Unfortunately, simply getting connected and learning the right skills was not enough to improve their lot in most cases. By the time Ghanaians were logging on in the early 2000s, the “etiquette and ethos” of the chat rooms to which they flocked had been set by Euro-American norms to which Ghanaians were not privy. Time and again, the same stereotypes and images of Africa as a backwater that animates well-meaning but misguided advocacy efforts — like Kony 2012 — stymied Ghanaian internet users. From understandable miscommunication to more questionable ignorance (the idea of Africans “living in trees” was particularly baffling), Ghana’s experience with the internet was significantly influenced by legacies of colonialism and ongoing inequality.

Of course, not all usage was predetermined, and Burrell found genuine cases of internet-mediated success. But the most enduring trend may be the scammers who began utilizing Western misconceptions about Africa for fraudulent activity. Although more associated with Nigeria, these 419 scams, as they have come to be known, were conducted in the internet cafes of Ghana as well. The classic structure — in which the scammer claims to be a wealthy royal who needs to transfer money out of a war torn country — fits well with the dominant Western discourse about Africa as “passive, poor and strange.” That 419 scams have been successful puts an ironic emphasis on Said’s argument that Orientalism tells us more about the Occident than the East.

Burrell attended the UN World Summit on the Information Society that was held in Accra in early 2005. There, she found most of the discussion focused on issues such as the economic impact of internet diffusion. However, despite both physical proximity and supposedly world-flattening connectivity, she finds a “profound disconnect” between the conference discussions and the experience in the internet cafes a few minutes away. On the one hand, this is hardly surprising: after all, the cultural divide between those two populations is understandably deep. In fact, the strength of Burrell’s discussion is its parallel to the more everyday divides and invisibilities that the internet has not been able to overcome.

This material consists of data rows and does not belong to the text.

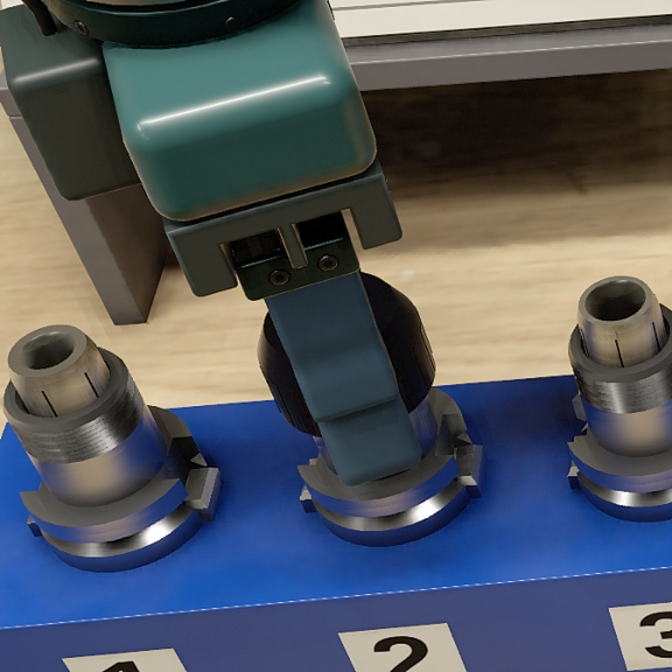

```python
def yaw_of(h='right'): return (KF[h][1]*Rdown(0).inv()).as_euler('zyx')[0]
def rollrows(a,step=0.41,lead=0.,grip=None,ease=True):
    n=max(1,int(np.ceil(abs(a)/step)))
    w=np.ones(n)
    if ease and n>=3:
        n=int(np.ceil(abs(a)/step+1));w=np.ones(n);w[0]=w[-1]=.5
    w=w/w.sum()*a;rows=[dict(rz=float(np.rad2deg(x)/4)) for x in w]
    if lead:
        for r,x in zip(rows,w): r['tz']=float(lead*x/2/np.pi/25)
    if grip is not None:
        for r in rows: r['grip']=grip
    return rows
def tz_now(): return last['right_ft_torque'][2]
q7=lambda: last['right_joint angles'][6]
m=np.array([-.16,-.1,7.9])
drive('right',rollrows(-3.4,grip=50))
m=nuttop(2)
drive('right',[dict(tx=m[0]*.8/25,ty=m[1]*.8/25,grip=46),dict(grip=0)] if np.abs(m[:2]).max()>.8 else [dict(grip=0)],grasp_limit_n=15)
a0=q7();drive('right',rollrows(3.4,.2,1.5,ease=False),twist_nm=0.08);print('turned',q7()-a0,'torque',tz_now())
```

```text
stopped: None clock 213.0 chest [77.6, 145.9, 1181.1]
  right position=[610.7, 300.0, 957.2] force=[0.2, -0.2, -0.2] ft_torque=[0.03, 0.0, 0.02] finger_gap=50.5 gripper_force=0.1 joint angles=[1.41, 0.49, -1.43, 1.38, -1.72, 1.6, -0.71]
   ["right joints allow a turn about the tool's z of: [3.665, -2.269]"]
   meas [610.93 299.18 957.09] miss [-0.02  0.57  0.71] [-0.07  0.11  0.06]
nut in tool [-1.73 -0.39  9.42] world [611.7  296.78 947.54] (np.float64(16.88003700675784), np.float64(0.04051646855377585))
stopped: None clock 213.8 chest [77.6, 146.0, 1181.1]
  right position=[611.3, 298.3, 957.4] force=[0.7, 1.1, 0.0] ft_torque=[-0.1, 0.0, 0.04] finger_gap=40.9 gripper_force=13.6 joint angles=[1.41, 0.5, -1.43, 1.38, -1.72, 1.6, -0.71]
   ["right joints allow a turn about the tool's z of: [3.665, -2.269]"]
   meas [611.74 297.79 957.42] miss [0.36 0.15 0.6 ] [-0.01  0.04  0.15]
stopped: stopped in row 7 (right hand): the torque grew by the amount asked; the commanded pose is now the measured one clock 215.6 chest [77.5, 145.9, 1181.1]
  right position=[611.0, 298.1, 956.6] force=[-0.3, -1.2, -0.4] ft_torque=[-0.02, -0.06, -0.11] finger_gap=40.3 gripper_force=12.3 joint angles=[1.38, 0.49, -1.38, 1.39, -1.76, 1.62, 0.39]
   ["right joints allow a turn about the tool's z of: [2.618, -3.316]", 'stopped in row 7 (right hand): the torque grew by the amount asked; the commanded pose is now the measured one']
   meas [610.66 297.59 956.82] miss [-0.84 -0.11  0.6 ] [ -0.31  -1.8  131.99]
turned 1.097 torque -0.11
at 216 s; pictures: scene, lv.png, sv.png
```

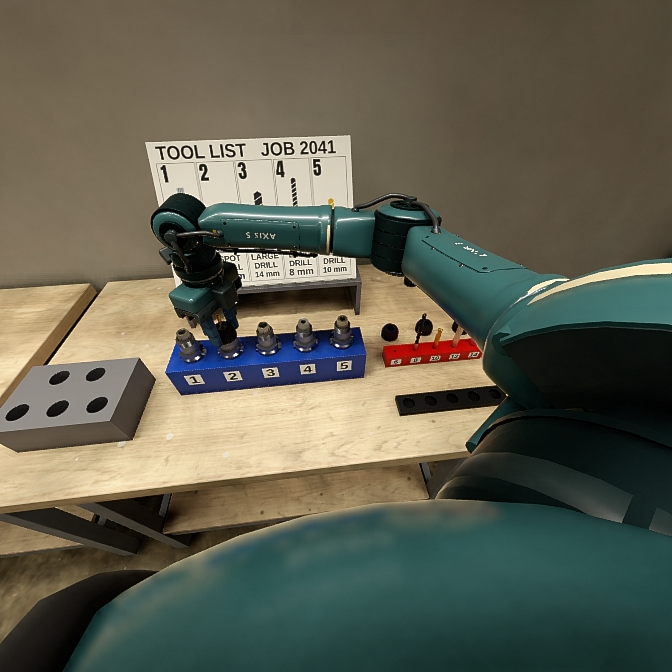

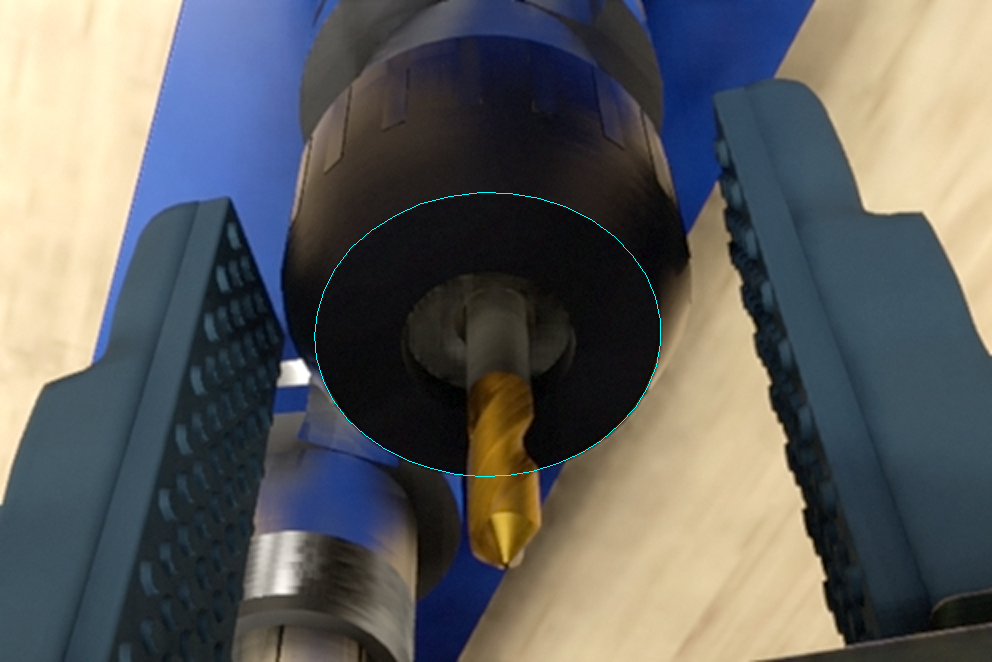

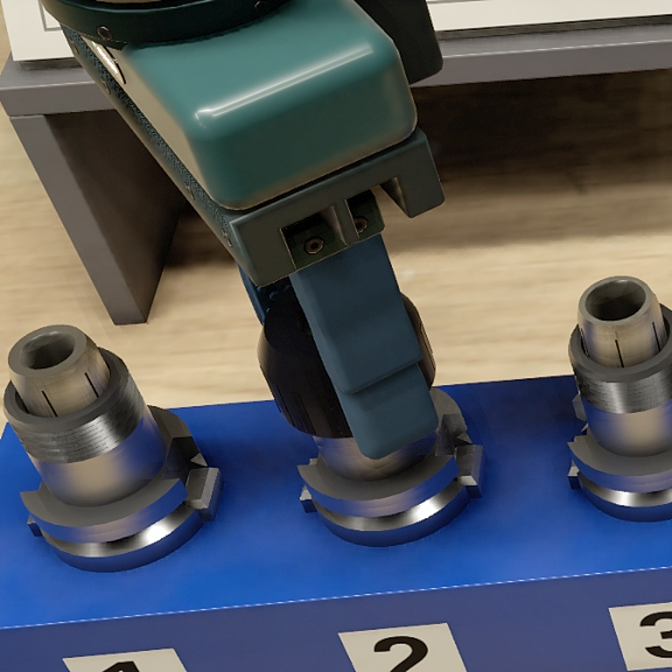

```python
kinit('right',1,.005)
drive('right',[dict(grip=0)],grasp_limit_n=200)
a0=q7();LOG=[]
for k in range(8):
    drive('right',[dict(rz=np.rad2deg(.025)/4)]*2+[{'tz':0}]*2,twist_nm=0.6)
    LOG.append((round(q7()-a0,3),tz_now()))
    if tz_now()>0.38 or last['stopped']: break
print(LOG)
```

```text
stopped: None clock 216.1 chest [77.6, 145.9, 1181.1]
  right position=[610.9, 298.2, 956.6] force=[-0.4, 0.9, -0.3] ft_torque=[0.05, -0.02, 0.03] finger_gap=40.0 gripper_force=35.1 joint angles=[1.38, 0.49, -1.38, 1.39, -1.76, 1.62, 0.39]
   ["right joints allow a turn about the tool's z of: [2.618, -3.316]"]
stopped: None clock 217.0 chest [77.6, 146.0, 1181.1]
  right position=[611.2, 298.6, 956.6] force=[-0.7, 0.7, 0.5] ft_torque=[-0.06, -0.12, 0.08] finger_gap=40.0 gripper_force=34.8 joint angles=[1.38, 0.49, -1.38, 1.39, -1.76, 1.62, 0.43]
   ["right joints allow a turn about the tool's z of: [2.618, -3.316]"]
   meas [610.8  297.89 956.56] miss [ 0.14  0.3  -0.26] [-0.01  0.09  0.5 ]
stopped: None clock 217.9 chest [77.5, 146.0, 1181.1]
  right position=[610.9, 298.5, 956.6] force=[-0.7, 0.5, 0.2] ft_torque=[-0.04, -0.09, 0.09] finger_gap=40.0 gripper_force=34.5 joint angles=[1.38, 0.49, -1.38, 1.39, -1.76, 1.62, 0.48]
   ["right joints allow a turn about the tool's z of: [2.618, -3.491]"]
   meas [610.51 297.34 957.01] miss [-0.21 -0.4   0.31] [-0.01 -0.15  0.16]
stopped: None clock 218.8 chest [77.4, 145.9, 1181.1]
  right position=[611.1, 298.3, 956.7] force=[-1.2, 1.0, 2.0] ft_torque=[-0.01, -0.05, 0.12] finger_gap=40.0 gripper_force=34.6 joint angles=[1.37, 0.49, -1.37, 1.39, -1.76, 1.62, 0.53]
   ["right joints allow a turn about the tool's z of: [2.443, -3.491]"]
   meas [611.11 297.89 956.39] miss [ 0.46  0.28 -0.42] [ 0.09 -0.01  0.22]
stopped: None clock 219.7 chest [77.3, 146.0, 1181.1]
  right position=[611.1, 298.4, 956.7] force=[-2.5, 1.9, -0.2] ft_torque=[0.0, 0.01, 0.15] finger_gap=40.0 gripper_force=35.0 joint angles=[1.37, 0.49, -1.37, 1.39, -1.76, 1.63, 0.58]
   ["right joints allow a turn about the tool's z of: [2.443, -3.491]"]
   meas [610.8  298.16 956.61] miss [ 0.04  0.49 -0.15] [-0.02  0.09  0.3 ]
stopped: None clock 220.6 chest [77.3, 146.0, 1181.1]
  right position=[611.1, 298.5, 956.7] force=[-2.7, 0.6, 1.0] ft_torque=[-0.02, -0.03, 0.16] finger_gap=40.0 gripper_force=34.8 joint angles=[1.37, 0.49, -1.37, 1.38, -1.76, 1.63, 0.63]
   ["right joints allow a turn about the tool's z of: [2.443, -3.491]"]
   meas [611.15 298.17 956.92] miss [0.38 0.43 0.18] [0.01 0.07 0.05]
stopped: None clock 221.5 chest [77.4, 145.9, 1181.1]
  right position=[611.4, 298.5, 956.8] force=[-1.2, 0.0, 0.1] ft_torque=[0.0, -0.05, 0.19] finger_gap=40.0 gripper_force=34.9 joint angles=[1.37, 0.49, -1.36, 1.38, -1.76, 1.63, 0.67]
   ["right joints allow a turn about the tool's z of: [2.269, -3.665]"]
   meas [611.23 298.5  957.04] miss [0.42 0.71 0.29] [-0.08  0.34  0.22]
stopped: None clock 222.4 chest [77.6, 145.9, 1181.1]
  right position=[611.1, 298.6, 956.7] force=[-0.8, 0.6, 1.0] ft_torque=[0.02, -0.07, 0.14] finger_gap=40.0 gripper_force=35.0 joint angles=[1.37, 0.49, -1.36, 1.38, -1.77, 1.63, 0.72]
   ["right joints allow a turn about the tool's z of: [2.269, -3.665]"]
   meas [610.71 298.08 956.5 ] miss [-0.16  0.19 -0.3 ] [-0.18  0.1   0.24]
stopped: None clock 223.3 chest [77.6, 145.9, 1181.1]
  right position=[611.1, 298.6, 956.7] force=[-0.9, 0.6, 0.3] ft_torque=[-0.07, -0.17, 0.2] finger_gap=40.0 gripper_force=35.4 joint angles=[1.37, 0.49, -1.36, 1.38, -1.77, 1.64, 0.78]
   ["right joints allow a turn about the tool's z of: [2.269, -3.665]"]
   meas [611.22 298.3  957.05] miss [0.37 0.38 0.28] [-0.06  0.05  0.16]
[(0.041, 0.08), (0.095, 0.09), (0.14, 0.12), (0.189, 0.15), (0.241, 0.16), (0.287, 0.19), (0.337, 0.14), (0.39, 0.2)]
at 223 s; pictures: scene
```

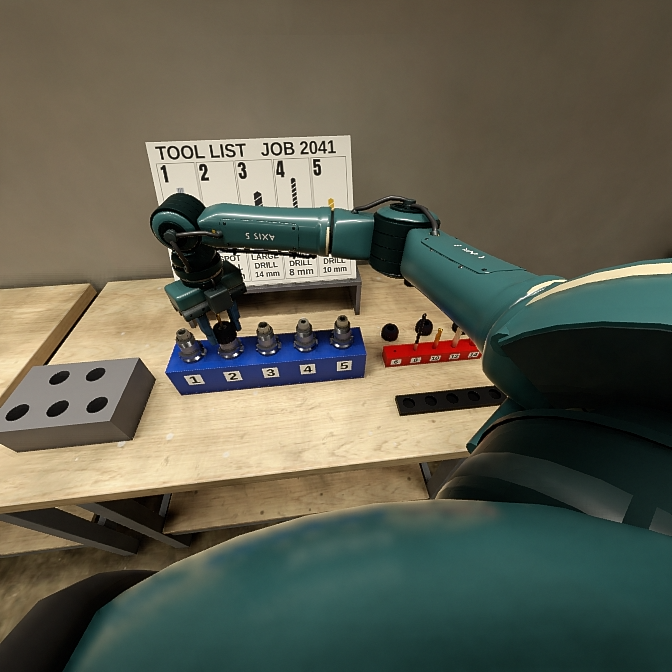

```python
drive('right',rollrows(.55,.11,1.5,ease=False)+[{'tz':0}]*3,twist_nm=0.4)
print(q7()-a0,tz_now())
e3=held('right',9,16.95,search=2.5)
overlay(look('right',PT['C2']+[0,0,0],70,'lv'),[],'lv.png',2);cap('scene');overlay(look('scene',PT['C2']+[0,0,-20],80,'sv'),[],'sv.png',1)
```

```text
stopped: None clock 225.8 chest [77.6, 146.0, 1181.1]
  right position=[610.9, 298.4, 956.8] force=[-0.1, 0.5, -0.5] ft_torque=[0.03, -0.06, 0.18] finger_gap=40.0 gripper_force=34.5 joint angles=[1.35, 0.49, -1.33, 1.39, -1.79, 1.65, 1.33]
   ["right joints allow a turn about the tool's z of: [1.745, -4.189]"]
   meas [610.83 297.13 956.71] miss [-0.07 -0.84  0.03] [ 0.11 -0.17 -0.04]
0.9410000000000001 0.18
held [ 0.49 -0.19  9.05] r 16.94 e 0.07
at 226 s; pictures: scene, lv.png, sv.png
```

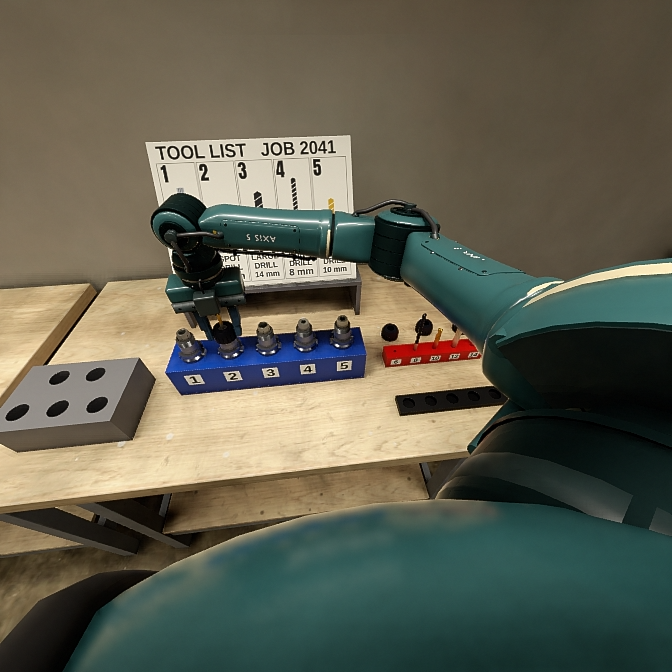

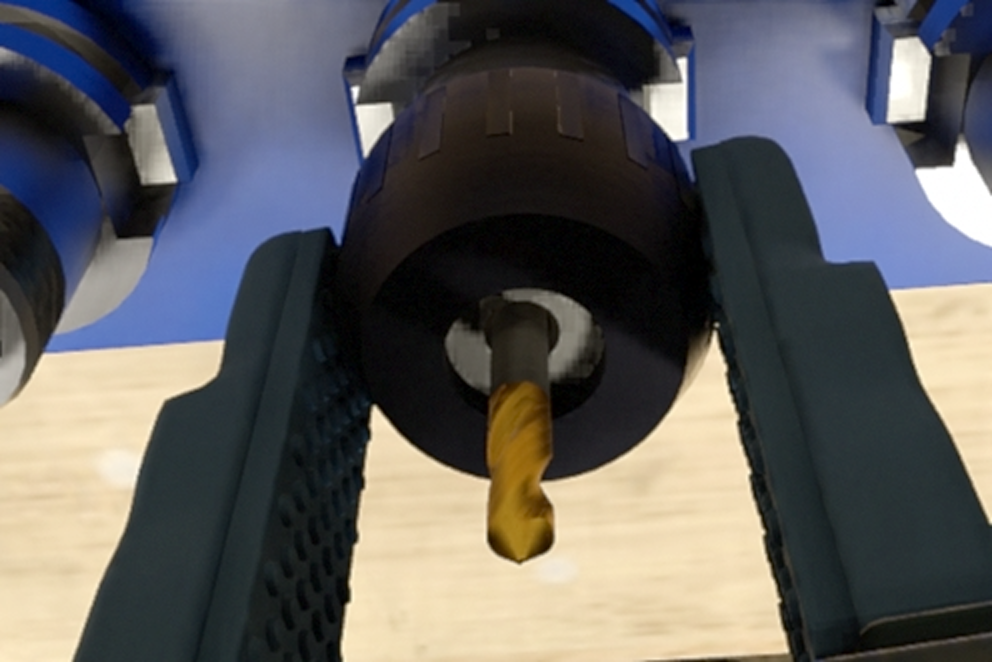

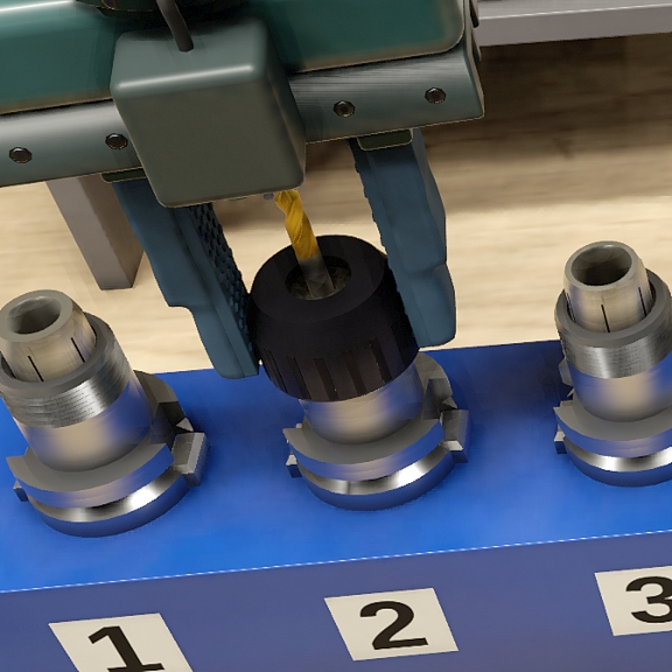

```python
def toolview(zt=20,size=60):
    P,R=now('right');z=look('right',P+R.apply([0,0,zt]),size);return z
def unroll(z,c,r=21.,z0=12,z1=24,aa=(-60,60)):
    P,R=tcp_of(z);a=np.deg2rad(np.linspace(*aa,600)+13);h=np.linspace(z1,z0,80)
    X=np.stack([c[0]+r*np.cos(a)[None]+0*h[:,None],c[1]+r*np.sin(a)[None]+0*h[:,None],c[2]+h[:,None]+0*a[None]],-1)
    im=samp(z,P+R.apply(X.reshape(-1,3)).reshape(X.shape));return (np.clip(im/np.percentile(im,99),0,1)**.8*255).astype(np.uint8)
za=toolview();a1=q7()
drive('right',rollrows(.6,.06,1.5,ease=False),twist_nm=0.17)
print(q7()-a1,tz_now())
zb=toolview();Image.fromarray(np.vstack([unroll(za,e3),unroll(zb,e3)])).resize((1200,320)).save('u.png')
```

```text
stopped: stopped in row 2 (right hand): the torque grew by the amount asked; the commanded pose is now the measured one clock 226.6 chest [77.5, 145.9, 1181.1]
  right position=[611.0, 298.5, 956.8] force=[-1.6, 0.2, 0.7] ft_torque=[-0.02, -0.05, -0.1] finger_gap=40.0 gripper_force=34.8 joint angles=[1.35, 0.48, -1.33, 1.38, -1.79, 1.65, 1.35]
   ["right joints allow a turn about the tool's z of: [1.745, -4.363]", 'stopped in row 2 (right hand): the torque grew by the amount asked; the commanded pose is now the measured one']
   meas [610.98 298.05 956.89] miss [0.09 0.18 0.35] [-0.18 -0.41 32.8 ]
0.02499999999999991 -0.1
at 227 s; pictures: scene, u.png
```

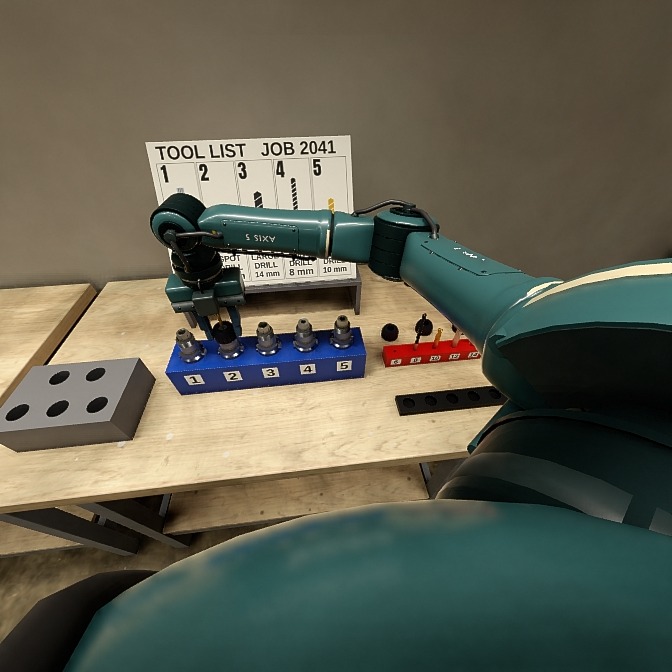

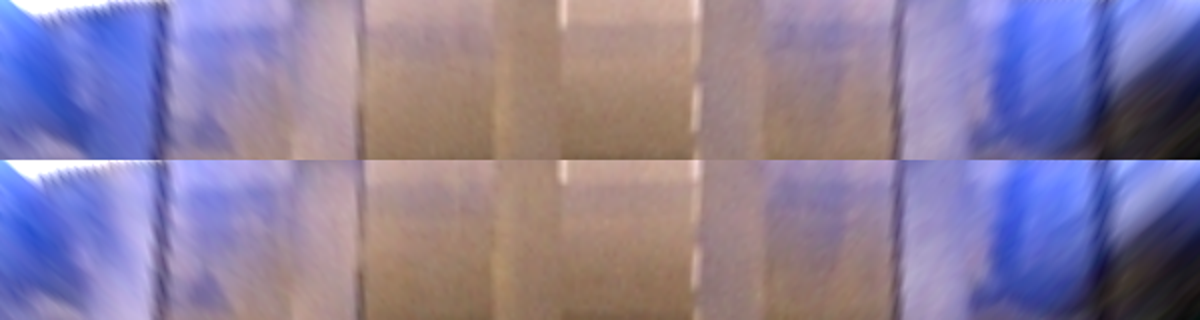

And in some ways, she argues, it is doing the opposite. Largely in response to the 419 scams, a significant (if indeterminate) amount of websites now actively block computers from West Africa. For example, the dating site admits to blocking all traffic from Africa, Romania, Turkey, India, and Russia “like every other major site.” Unlike scholars who have blamed the logic of capitalism for excluding Africa from globalization, Burrell notes that website blocking is anything but impersonal logic; instead, it arises from “the decision-making role of real human actors with their own baggage of perceptions and prejudices.”

While Burrell is correct to point to these emerging forms of exclusion, her research was conducted before two of the most important changes in the way Africans connect today: the mobile revolution and the arrival of high-capacity international submarine cables. Both developments have lowered cost and increased accessibility, changing the dynamic of inclusion and exclusion. While it is too early to tell, the significant attention paid to African users by companies like Facebook and Google show that perceptions may be changing, if unevenly and slowly.

These complicated and evolving histories of internet use in Ghana suggest two broader benefits of Invisible Users and the type of scholarship it reflects. On the one hand, Burrell’s ethnographic approach shows the corrective value of long-term, qualitative research. The dominant technocratic and economic approaches to studying technology in Africa tend to iron out the myriad, nuanced ways in which it is perceived and used. (Nonetheless, given the time and care required to do studies like Invisible Users, it is unclear if they can ever be more than an ex post corrective. Moreover, as mountains of new quantitative data become available, promising near-instantaneous insights, the type of in situ research Burrell advocates may be even more difficult to advance.)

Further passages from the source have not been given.